In twenty countries, mills were grinding barley and wheat, and ploughs turning over fields, for the fascist occupiers. In three oceans and five seas fishermen were catching fish to supply fascist cities. Hydraulic presses were at work in plantations throughout Europe and northern Africa, pressing grape juice, olive oil, and flax and sunflower oil. A fine harvest was ripening
on the branches of millions of apple, plum, orange and lemon trees; fruit already ripe was being packed into wooden crates stamped with a black eagle. The Reich’s iron fingers were milking Danish, Dutch and Polish cattle, shearing sheep in Hungary and the Balkans.

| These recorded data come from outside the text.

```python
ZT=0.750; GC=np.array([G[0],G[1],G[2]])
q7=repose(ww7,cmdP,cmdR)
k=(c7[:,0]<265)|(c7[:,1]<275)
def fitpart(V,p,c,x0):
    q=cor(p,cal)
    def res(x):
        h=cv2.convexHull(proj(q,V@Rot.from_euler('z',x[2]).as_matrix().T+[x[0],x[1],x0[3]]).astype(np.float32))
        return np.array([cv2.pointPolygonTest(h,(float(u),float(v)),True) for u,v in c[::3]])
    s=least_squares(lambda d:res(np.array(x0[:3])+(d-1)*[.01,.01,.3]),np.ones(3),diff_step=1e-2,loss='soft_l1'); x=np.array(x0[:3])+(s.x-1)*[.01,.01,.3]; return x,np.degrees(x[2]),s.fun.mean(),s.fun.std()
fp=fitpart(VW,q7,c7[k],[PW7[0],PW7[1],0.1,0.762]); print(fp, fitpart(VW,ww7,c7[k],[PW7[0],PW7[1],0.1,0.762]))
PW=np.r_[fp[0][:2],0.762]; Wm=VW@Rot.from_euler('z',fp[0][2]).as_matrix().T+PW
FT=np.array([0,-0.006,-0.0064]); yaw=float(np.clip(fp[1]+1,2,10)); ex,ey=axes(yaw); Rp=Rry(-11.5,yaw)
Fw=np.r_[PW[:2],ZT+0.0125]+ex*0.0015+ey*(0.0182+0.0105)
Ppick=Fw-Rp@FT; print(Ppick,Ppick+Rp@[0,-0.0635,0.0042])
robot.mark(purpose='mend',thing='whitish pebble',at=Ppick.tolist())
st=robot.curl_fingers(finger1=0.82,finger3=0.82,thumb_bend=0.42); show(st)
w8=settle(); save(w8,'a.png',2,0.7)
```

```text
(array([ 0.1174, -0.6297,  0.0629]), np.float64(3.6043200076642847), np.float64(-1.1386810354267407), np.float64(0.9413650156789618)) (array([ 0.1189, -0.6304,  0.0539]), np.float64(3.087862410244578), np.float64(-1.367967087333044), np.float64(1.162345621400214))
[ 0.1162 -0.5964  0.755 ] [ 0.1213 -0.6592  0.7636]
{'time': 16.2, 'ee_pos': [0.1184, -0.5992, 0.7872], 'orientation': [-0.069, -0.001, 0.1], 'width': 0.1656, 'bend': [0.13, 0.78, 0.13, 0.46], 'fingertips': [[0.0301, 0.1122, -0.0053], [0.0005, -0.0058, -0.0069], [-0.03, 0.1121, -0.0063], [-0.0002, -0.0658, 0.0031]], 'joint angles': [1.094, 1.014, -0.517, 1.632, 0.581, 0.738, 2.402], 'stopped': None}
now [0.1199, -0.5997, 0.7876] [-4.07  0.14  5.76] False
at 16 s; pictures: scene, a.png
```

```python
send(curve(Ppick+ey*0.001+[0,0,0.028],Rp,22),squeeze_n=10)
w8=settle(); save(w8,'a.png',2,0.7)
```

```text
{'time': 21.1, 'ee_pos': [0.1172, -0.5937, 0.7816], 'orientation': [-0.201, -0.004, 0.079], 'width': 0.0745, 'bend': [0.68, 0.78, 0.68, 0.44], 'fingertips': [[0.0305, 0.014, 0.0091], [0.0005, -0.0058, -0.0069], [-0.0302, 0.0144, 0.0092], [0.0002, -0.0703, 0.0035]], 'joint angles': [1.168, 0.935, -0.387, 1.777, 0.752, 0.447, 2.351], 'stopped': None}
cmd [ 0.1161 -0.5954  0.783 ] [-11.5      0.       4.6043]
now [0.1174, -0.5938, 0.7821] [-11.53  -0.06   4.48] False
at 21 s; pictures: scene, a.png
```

Dominion over vast areas of Europe and Africa appeared to be strengthening the power of fascism with every year, every day, every hour.
With sickening servility, those who had betrayed freedom, goodness and truth were predicting the defeat of all Hitler’s opponents and proclaiming Hitlerism to be a truly new and higher order.
The new order established by Hitler throughout conquered Europe had seen the modernization and renewal of all the methods and techniques of violence that had arisen in the course of thousands of years of the rule of the few over the many.
This meeting in Salzburg heralded a major German offensive in southern Russia.
2
HITLER and Mussolini began their meeting in their usual way, displaying all the gold and enamel of their false teeth in broad, friendly smiles and saying how delighted they were that circumstances once again allowed them to meet.
Mussolini at once thought that the past winter and the cruel defeat outside Moscow had left their mark on Hitler. There was more grey in his hair, and not just at his temples. The dark rings under his eyes had become more pronounced and his general complexion was pale and unhealthy; only his trench coat still looked fresh. All in all, the Führer looked grimmer and harsher than ever.